A Villoro le encanta la dedicatoria de “El Principito”, en la que Antoine de Saint-Exupéry “le dedica el libro a su mejor amigo, pero dice ‘no se lo dedico al adulto, sino al que él fue cuando era niño, porque todos los adultos han sido niños pero no todos lo recuerdan'”, apunta.

Mucha gente “se olvida del niño que fue, lo niega, y aquel niño que pintaba cuadros como Miró o tenía grandes fantasías luego se convierte en el peor de los diputados y es un adulto bastante reprobable”.

Hijo del filósofo Luis Villoro, el escritor de obras como La casa pierde (1999) o El testigo (2004) creció en un ambiente intelectual que lo llevó a estudiar sociología en la Universidad Autónoma Metropolitana y a estar desde muy temprano relacionado con el mundo del periodismo y la crítica. Se cuentan por decenas sus artículos publicados en distintos medios de comunicación, muchos con su gran cruz y pasión como protagonista, el país que lo vio nacer.

“Prácticamente todo lo que he escrito tiene que ver con México. He viajado bastante pero siempre vuelvo a este enigma, a este extraño deporte extremo que es ser mexicano. Hay un diálogo con mi país que por supuesto es un diálogo crítico, una puesta en duda de la identidad”, explica.
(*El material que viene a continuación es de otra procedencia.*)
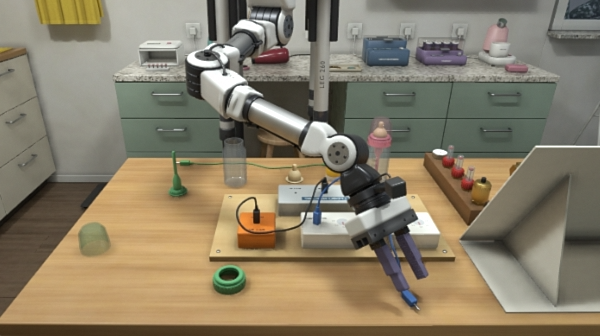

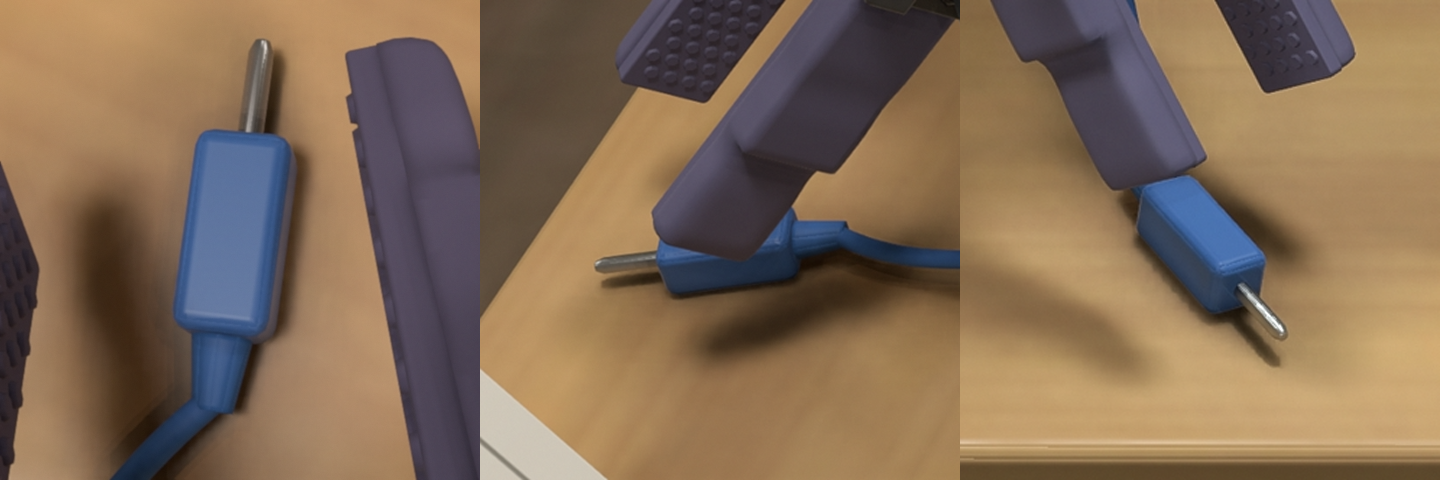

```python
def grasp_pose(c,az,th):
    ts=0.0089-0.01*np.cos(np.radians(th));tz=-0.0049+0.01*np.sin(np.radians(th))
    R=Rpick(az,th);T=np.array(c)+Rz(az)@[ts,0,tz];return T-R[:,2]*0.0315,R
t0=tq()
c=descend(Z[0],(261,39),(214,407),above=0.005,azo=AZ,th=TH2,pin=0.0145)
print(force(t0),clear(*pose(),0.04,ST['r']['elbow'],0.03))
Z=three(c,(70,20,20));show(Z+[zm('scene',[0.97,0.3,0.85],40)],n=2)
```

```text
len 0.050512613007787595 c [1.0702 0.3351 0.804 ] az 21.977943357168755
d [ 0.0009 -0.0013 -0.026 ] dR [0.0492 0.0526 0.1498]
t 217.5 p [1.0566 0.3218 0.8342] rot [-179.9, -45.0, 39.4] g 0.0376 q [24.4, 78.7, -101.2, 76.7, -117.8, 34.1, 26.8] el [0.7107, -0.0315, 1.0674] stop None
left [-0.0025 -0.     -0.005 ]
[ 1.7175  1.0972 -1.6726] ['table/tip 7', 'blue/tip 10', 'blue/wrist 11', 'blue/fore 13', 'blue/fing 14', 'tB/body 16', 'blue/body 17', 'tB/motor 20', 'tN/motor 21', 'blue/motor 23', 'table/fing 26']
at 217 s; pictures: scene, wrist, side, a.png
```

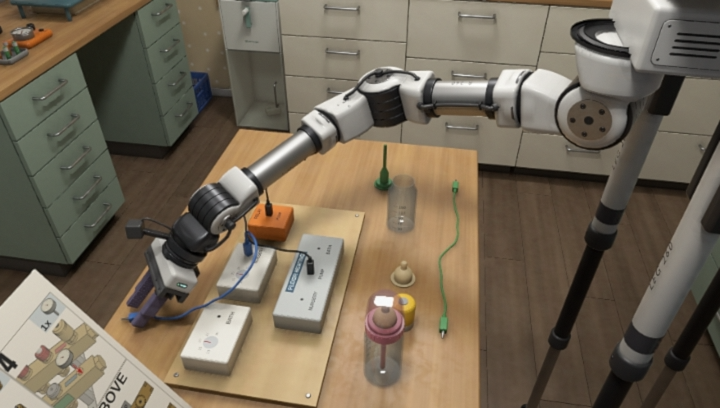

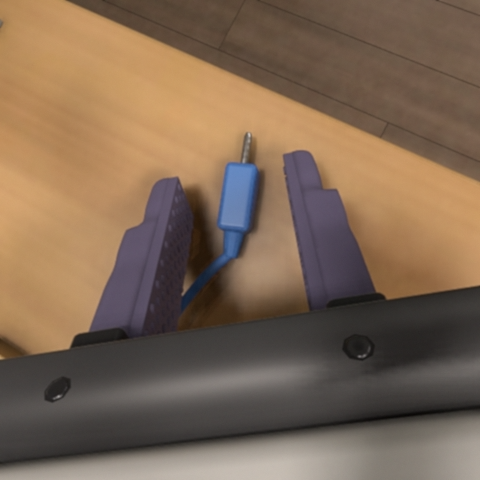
Villoro concede a dpa esta entrevista en Madrid, donde ha presentado “El mariachi, mi madre y otras especies protegidas”, una obra de teatro escrita por él. Sí, teatro, una afición que cultiva desde hace una década, cuando decidió dejar de ser solo un espectador para seguir otra de las “grandes lecciones” del paso del tiempo, renovarse o morir.

“Las cosas que he hecho hasta ahora no deben llevarme a tratar de escribir con el impulso adquirido. Todos nosotros hemos visto artistas admirables a los que se les agota la fuente, pintores que se repiten y se dedican a reproducir el mismo cuadro o escritores que le están dando cuerda a una misma fórmula. A mí la repetición me parece una forma del infierno y he tratado de ponerme a salvo, en ocasiones cambiando de género”, explica.

Así, a sus casi sesenta y con cerca de una decena de novelas, otros tantos libros de cuentos, relatos de viaje y hasta letras de canción, sigue “teniendo las mismas inseguridades, las mismas zozobras al escribir y esto también me parece estimulante”, asegura.